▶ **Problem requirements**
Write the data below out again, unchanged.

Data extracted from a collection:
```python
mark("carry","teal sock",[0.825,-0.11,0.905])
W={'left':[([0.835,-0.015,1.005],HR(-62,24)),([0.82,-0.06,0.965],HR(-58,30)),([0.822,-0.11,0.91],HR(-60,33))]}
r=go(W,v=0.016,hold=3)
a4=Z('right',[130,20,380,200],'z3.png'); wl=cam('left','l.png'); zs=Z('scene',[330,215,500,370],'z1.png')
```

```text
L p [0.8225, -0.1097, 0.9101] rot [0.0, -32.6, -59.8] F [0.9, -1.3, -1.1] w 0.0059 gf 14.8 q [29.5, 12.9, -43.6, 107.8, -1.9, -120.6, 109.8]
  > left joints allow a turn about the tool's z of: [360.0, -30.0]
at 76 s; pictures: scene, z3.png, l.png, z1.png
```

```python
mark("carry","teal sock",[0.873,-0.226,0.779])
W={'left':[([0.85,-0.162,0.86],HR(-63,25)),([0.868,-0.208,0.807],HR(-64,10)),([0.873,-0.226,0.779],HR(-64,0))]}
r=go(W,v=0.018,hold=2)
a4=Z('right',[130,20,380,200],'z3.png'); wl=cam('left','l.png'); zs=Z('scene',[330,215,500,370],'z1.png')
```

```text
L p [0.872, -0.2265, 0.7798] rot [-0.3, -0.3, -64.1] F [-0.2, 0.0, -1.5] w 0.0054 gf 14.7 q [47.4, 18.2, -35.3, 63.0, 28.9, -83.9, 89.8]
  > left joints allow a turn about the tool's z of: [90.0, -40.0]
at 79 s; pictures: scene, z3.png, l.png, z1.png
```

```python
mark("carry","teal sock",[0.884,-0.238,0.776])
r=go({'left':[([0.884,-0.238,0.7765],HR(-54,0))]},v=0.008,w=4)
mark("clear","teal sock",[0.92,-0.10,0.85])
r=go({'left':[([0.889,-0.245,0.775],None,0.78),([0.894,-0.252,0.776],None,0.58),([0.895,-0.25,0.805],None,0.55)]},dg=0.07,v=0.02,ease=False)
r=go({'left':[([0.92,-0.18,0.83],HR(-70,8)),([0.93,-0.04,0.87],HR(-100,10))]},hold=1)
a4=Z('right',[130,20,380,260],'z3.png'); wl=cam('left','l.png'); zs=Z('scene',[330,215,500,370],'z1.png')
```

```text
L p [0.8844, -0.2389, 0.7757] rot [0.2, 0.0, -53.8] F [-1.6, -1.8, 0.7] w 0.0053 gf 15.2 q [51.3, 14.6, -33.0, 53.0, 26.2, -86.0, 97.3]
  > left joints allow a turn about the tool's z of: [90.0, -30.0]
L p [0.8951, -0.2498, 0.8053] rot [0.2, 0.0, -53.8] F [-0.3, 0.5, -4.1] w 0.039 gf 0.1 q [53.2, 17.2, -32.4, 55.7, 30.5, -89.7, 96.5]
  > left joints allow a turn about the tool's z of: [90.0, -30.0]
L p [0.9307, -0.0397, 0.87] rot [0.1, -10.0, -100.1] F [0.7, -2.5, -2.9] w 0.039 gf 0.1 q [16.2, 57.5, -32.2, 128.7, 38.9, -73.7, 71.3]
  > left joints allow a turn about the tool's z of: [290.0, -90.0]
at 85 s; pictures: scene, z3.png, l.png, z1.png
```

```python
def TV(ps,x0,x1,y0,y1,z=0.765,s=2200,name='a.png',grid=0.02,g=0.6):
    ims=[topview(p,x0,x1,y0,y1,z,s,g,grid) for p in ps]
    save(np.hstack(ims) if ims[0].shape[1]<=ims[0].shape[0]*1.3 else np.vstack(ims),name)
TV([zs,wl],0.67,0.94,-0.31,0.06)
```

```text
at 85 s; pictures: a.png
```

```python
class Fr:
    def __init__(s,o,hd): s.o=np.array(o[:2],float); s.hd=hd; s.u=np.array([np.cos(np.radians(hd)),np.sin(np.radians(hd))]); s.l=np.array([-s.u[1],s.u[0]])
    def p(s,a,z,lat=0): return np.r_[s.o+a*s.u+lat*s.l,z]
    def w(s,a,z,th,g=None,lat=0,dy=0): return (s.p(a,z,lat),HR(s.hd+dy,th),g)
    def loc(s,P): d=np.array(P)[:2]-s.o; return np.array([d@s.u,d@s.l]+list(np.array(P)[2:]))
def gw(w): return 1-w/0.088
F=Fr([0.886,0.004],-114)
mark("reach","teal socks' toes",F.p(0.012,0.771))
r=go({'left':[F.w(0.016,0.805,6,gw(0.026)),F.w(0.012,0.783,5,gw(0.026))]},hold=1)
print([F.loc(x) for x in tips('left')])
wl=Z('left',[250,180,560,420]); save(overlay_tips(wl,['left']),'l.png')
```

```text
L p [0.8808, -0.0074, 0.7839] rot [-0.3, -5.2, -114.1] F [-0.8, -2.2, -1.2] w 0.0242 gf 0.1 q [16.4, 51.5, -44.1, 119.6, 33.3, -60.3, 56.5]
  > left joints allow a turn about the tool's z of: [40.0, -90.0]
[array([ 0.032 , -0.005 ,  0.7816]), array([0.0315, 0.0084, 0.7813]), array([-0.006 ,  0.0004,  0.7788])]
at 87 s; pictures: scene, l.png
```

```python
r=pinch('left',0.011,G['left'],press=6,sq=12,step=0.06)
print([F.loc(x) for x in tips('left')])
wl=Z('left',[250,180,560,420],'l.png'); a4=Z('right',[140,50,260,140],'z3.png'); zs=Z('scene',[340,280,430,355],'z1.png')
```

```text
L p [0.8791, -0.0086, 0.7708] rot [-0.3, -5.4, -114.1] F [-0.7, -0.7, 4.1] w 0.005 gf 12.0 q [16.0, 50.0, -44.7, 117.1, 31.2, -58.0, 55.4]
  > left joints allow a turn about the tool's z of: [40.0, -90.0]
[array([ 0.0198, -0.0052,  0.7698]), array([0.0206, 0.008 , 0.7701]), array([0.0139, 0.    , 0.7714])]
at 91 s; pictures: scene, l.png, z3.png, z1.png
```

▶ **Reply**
```python
mark("carry","teal sock",[0.825,-0.11,0.905])
W={'left':[([0.835,-0.015,1.005],HR(-62,24)),([0.82,-0.06,0.965],HR(-58,30)),([0.822,-0.11,0.91],HR(-60,33))]}
r=go(W,v=0.016,hold=3)
a4=Z('right',[130,20,380,200],'z3.png'); wl=cam('left','l.png'); zs=Z('scene',[330,215,500,370],'z1.png')
```

```text
L p [0.8225, -0.1097, 0.9101] rot [0.0, -32.6, -59.8] F [0.9, -1.3, -1.1] w 0.0059 gf 14.8 q [29.5, 12.9, -43.6, 107.8, -1.9, -120.6, 109.8]
  > left joints allow a turn about the tool's z of: [360.0, -30.0]
at 76 s; pictures: scene, z3.png, l.png, z1.png
```

```python
mark("carry","teal sock",[0.873,-0.226,0.779])
W={'left':[([0.85,-0.162,0.86],HR(-63,25)),([0.868,-0.208,0.807],HR(-64,10)),([0.873,-0.226,0.779],HR(-64,0))]}
r=go(W,v=0.018,hold=2)
a4=Z('right',[130,20,380,200],'z3.png'); wl=cam('left','l.png'); zs=Z('scene',[330,215,500,370],'z1.png')
```

```text
L p [0.872, -0.2265, 0.7798] rot [-0.3, -0.3, -64.1] F [-0.2, 0.0, -1.5] w 0.0054 gf 14.7 q [47.4, 18.2, -35.3, 63.0, 28.9, -83.9, 89.8]
  > left joints allow a turn about the tool's z of: [90.0, -40.0]
at 79 s; pictures: scene, z3.png, l.png, z1.png
```

```python
mark("carry","teal sock",[0.884,-0.238,0.776])
r=go({'left':[([0.884,-0.238,0.7765],HR(-54,0))]},v=0.008,w=4)
mark("clear","teal sock",[0.92,-0.10,0.85])
r=go({'left':[([0.889,-0.245,0.775],None,0.78),([0.894,-0.252,0.776],None,0.58),([0.895,-0.25,0.805],None,0.55)]},dg=0.07,v=0.02,ease=False)
r=go({'left':[([0.92,-0.18,0.83],HR(-70,8)),([0.93,-0.04,0.87],HR(-100,10))]},hold=1)
a4=Z('right',[130,20,380,260],'z3.png'); wl=cam('left','l.png'); zs=Z('scene',[330,215,500,370],'z1.png')
```

```text
L p [0.8844, -0.2389, 0.7757] rot [0.2, 0.0, -53.8] F [-1.6, -1.8, 0.7] w 0.0053 gf 15.2 q [51.3, 14.6, -33.0, 53.0, 26.2, -86.0, 97.3]
  > left joints allow a turn about the tool's z of: [90.0, -30.0]
L p [0.8951, -0.2498, 0.8053] rot [0.2, 0.0, -53.8] F [-0.3, 0.5, -4.1] w 0.039 gf 0.1 q [53.2, 17.2, -32.4, 55.7, 30.5, -89.7, 96.5]
  > left joints allow a turn about the tool's z of: [90.0, -30.0]
L p [0.9307, -0.0397, 0.87] rot [0.1, -10.0, -100.1] F [0.7, -2.5, -2.9] w 0.039 gf 0.1 q [16.2, 57.5, -32.2, 128.7, 38.9, -73.7, 71.3]
  > left joints allow a turn about the tool's z of: [290.0, -90.0]
at 85 s; pictures: scene, z3.png, l.png, z1.png
```

```python
def TV(ps,x0,x1,y0,y1,z=0.765,s=2200,name='a.png',grid=0.02,g=0.6):
    ims=[topview(p,x0,x1,y0,y1,z,s,g,grid) for p in ps]
    save(np.hstack(ims) if ims[0].shape[1]<=ims[0].shape[0]*1.3 else np.vstack(ims),name)
TV([zs,wl],0.67,0.94,-0.31,0.06)
```

```text
at 85 s; pictures: a.png
```

```python
class Fr:
    def __init__(s,o,hd): s.o=np.array(o[:2],float); s.hd=hd; s.u=np.array([np.cos(np.radians(hd)),np.sin(np.radians(hd))]); s.l=np.array([-s.u[1],s.u[0]])
    def p(s,a,z,lat=0): return np.r_[s.o+a*s.u+lat*s.l,z]
    def w(s,a,z,th,g=None,lat=0,dy=0): return (s.p(a,z,lat),HR(s.hd+dy,th),g)
    def loc(s,P): d=np.array(P)[:2]-s.o; return np.array([d@s.u,d@s.l]+list(np.array(P)[2:]))
def gw(w): return 1-w/0.088
F=Fr([0.886,0.004],-114)
mark("reach","teal socks' toes",F.p(0.012,0.771))
r=go({'left':[F.w(0.016,0.805,6,gw(0.026)),F.w(0.012,0.783,5,gw(0.026))]},hold=1)
print([F.loc(x) for x in tips('left')])
wl=Z('left',[250,180,560,420]); save(overlay_tips(wl,['left']),'l.png')
```

```text
L p [0.8808, -0.0074, 0.7839] rot [-0.3, -5.2, -114.1] F [-0.8, -2.2, -1.2] w 0.0242 gf 0.1 q [16.4, 51.5, -44.1, 119.6, 33.3, -60.3, 56.5]
  > left joints allow a turn about the tool's z of: [40.0, -90.0]
[array([ 0.032 , -0.005 ,  0.7816]), array([0.0315, 0.0084, 0.7813]), array([-0.006 ,  0.0004,  0.7788])]
at 87 s; pictures: scene, l.png
```

```python
r=pinch('left',0.011,G['left'],press=6,sq=12,step=0.06)
print([F.loc(x) for x in tips('left')])
wl=Z('left',[250,180,560,420],'l.png'); a4=Z('right',[140,50,260,140],'z3.png'); zs=Z('scene',[340,280,430,355],'z1.png')
```

```text
L p [0.8791, -0.0086, 0.7708] rot [-0.3, -5.4, -114.1] F [-0.7, -0.7, 4.1] w 0.005 gf 12.0 q [16.0, 50.0, -44.7, 117.1, 31.2, -58.0, 55.4]
  > left joints allow a turn about the tool's z of: [40.0, -90.0]
[array([ 0.0198, -0.0052,  0.7698]), array([0.0206, 0.008 , 0.7701]), array([0.0139, 0.    , 0.7714])]
at 91 s; pictures: scene, l.png, z3.png, z1.png
```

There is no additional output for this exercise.